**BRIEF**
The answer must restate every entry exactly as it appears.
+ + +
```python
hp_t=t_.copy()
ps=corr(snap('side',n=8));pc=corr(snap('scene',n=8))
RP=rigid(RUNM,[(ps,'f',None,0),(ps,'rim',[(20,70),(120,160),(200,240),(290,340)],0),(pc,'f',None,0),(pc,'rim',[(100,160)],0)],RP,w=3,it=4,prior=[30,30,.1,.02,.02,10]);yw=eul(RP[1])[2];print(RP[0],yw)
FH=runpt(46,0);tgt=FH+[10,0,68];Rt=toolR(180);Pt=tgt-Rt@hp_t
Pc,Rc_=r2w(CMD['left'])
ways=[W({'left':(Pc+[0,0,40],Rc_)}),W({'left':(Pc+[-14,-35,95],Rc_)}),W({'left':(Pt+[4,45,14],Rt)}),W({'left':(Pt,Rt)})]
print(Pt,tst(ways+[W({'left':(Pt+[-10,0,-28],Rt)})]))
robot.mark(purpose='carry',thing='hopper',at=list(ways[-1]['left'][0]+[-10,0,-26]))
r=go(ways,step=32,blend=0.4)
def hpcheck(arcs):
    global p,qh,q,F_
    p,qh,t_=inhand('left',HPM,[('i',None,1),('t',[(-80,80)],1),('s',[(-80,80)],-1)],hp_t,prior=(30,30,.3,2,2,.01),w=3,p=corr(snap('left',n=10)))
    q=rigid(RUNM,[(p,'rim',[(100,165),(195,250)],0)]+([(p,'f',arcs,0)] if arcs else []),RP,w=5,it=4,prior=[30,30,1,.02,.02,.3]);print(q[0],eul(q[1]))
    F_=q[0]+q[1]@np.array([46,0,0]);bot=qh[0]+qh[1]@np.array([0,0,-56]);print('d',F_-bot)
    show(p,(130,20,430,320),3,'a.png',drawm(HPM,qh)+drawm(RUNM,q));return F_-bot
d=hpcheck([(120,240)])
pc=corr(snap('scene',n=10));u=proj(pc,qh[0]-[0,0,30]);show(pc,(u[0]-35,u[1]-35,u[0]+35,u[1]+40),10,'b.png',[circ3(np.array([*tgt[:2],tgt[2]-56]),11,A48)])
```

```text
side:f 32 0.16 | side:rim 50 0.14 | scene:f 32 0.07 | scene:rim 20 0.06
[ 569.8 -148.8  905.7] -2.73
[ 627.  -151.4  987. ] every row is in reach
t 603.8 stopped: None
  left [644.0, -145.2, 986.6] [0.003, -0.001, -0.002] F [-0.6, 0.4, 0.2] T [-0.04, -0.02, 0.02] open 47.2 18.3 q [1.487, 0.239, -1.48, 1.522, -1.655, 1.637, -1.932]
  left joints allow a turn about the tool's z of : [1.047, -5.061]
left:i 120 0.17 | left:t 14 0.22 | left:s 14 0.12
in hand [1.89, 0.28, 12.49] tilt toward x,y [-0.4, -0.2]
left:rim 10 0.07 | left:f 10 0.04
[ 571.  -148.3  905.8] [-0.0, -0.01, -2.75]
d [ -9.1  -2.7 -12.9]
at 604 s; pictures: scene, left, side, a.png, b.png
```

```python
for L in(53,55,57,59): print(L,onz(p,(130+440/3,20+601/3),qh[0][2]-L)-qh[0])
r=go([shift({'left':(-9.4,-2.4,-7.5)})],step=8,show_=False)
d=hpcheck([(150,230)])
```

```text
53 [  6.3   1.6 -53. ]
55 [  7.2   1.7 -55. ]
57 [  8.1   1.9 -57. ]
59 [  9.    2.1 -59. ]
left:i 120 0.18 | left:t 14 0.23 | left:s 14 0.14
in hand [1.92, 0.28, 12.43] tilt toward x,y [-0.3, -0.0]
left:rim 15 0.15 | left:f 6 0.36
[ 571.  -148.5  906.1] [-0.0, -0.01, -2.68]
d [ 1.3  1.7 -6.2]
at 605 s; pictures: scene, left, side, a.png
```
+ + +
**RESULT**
```python
hp_t=t_.copy()
ps=corr(snap('side',n=8));pc=corr(snap('scene',n=8))
RP=rigid(RUNM,[(ps,'f',None,0),(ps,'rim',[(20,70),(120,160),(200,240),(290,340)],0),(pc,'f',None,0),(pc,'rim',[(100,160)],0)],RP,w=3,it=4,prior=[30,30,.1,.02,.02,10]);yw=eul(RP[1])[2];print(RP[0],yw)
FH=runpt(46,0);tgt=FH+[10,0,68];Rt=toolR(180);Pt=tgt-Rt@hp_t
Pc,Rc_=r2w(CMD['left'])
ways=[W({'left':(Pc+[0,0,40],Rc_)}),W({'left':(Pc+[-14,-35,95],Rc_)}),W({'left':(Pt+[4,45,14],Rt)}),W({'left':(Pt,Rt)})]
print(Pt,tst(ways+[W({'left':(Pt+[-10,0,-28],Rt)})]))
robot.mark(purpose='carry',thing='hopper',at=list(ways[-1]['left'][0]+[-10,0,-26]))
r=go(ways,step=32,blend=0.4)
def hpcheck(arcs):
    global p,qh,q,F_
    p,qh,t_=inhand('left',HPM,[('i',None,1),('t',[(-80,80)],1),('s',[(-80,80)],-1)],hp_t,prior=(30,30,.3,2,2,.01),w=3,p=corr(snap('left',n=10)))
    q=rigid(RUNM,[(p,'rim',[(100,165),(195,250)],0)]+([(p,'f',arcs,0)] if arcs else []),RP,w=5,it=4,prior=[30,30,1,.02,.02,.3]);print(q[0],eul(q[1]))
    F_=q[0]+q[1]@np.array([46,0,0]);bot=qh[0]+qh[1]@np.array([0,0,-56]);print('d',F_-bot)
    show(p,(130,20,430,320),3,'a.png',drawm(HPM,qh)+drawm(RUNM,q));return F_-bot
d=hpcheck([(120,240)])
pc=corr(snap('scene',n=10));u=proj(pc,qh[0]-[0,0,30]);show(pc,(u[0]-35,u[1]-35,u[0]+35,u[1]+40),10,'b.png',[circ3(np.array([*tgt[:2],tgt[2]-56]),11,A48)])
```

```text
side:f 32 0.16 | side:rim 50 0.14 | scene:f 32 0.07 | scene:rim 20 0.06
[ 569.8 -148.8  905.7] -2.73
[ 627.  -151.4  987. ] every row is in reach
t 603.8 stopped: None
  left [644.0, -145.2, 986.6] [0.003, -0.001, -0.002] F [-0.6, 0.4, 0.2] T [-0.04, -0.02, 0.02] open 47.2 18.3 q [1.487, 0.239, -1.48, 1.522, -1.655, 1.637, -1.932]
  left joints allow a turn about the tool's z of : [1.047, -5.061]
left:i 120 0.17 | left:t 14 0.22 | left:s 14 0.12
in hand [1.89, 0.28, 12.49] tilt toward x,y [-0.4, -0.2]
left:rim 10 0.07 | left:f 10 0.04
[ 571.  -148.3  905.8] [-0.0, -0.01, -2.75]
d [ -9.1  -2.7 -12.9]
at 604 s; pictures: scene, left, side, a.png, b.png
```

```python
for L in(53,55,57,59): print(L,onz(p,(130+440/3,20+601/3),qh[0][2]-L)-qh[0])
r=go([shift({'left':(-9.4,-2.4,-7.5)})],step=8,show_=False)
d=hpcheck([(150,230)])
```

```text
53 [  6.3   1.6 -53. ]
55 [  7.2   1.7 -55. ]
57 [  8.1   1.9 -57. ]
59 [  9.    2.1 -59. ]
left:i 120 0.18 | left:t 14 0.23 | left:s 14 0.14
in hand [1.92, 0.28, 12.43] tilt toward x,y [-0.3, -0.0]
left:rim 15 0.15 | left:f 6 0.36
[ 571.  -148.5  906.1] [-0.0, -0.01, -2.68]
d [ 1.3  1.7 -6.2]
at 605 s; pictures: scene, left, side, a.png
```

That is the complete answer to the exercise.